Despite these features, it is possible that Menarana was not a powerful burrower, and that the burrowing characteristics were retained from a burrowing ancestor. The related madtsoiid Yurlunggur also has a highly fused basicranium, but its snout is unspecialized and unsuitable for digging. Moreover, its large body size would have made it difficult to burrow through compact soils. This indicates that ancestral fossorial characteristics can be retained even if the snake was not fossorial.

While Menarana is less than half the size of Yurlunggur, it would have also encountered problems while burrowing due to its large size. Most head-first burrowers are very small, with heads that have a small diameter to allow them to push through soil more easily. While most living head-first burrowers are less than 1 cm in diameter, Menarana could have exceeded 7 cm in diameter, with a cross-sectional area even larger than living burrowers because of an increase in size according to a quadratic function (the square of the diameter).

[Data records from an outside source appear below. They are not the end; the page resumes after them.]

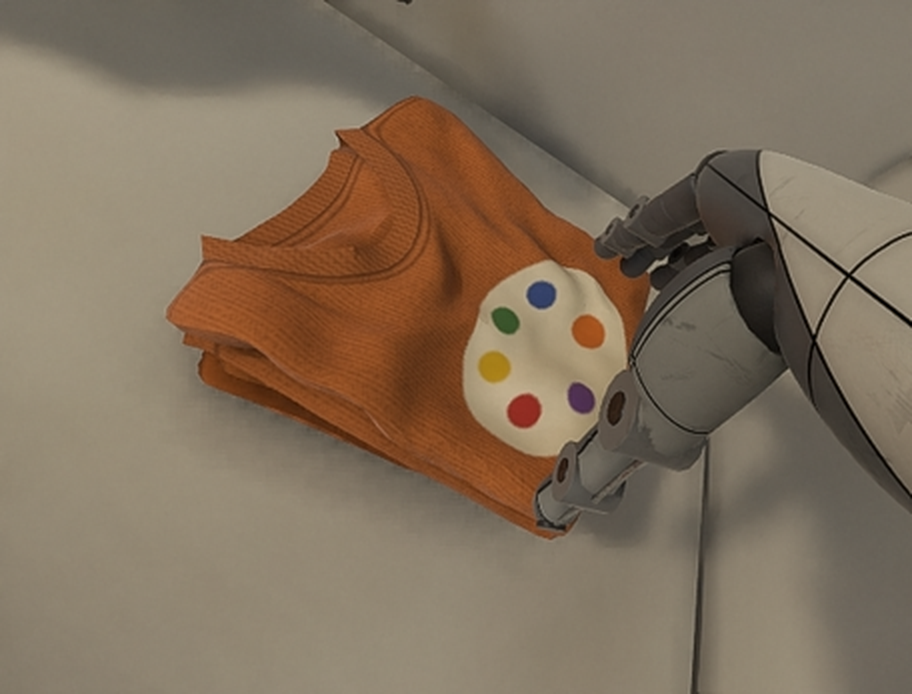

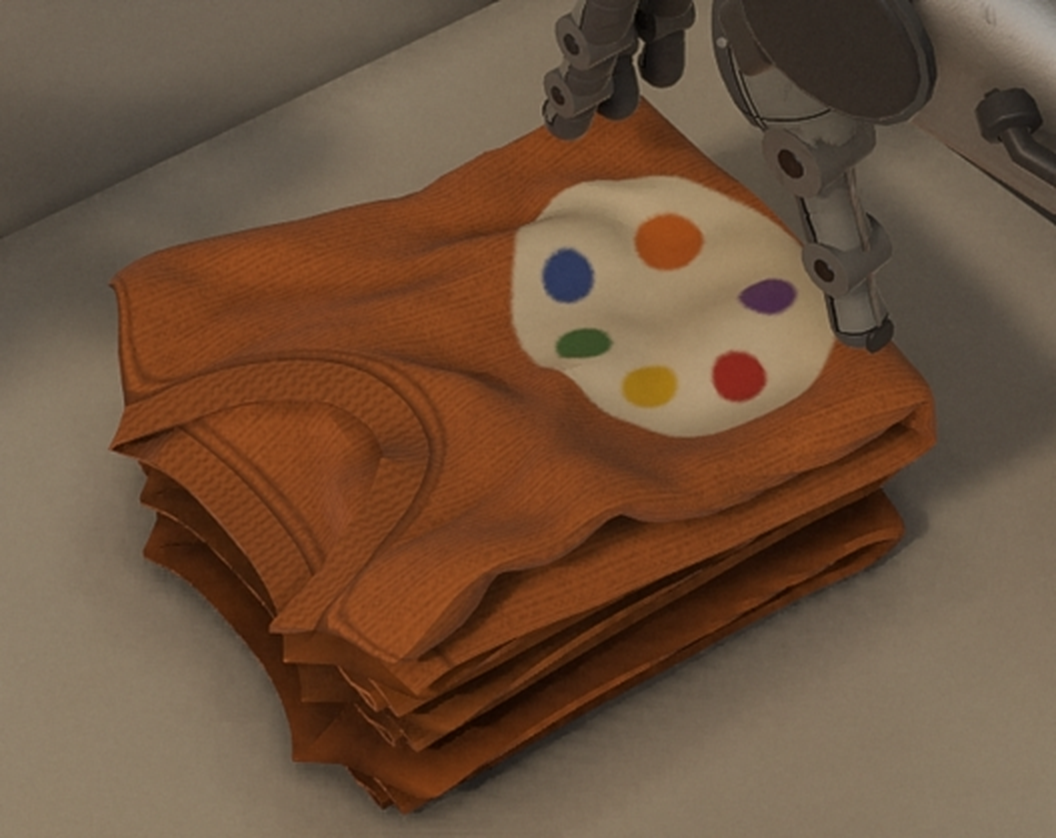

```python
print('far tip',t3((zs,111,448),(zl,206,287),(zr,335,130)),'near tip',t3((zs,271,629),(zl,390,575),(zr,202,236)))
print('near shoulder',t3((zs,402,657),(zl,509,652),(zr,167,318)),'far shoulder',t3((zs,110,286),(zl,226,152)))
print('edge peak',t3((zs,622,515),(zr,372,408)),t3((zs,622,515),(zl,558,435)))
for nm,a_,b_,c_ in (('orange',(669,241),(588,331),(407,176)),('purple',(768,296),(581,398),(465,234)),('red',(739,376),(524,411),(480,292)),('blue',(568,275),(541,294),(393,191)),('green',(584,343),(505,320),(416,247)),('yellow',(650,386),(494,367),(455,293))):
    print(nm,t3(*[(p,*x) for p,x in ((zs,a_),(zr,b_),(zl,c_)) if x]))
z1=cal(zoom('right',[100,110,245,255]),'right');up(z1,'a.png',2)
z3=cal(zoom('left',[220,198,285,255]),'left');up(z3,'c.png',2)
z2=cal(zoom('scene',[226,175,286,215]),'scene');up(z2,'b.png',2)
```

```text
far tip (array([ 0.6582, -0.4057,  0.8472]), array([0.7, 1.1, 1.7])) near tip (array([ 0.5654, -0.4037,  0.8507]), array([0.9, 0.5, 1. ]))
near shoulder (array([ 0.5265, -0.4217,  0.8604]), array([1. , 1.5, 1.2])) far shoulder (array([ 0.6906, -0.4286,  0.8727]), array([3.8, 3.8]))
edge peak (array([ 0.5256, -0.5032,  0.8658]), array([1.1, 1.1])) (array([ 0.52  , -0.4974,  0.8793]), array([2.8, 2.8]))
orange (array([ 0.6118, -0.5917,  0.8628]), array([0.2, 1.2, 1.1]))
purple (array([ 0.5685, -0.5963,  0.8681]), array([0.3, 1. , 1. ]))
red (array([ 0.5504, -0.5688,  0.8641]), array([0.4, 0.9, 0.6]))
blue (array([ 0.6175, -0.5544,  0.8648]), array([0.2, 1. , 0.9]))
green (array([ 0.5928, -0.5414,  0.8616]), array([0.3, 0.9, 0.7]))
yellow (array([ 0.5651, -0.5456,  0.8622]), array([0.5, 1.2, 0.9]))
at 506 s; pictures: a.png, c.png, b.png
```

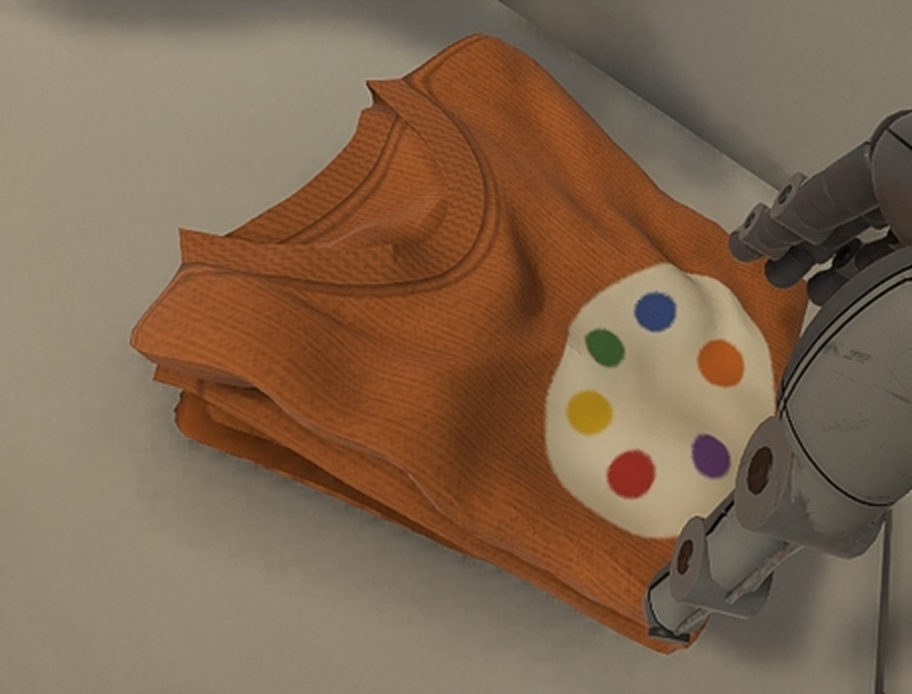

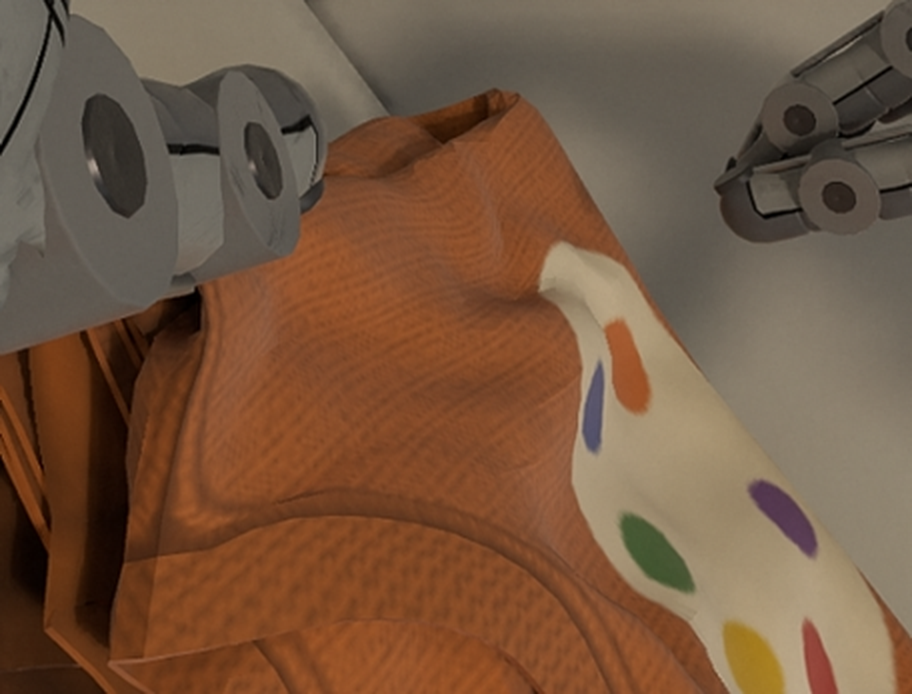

Therefore, Menarana may have required significantly greater force to push through compact sediment, with the force possibly being ineffective or impossible to generate.

Due to its small size, the diet of Menarana probably consisted of prey ranging in mass from 1 kg to 5 kg. Menarana would not have been able to consume any of the nonavian dinosaurs that are also known from the Maevarano Formation, and probably could not prey on any crocodylomorphs with the exception of the notosuchian Araripesuchus tsangatsangana. It most likely fed on smaller snakes, lizards, and small mammals.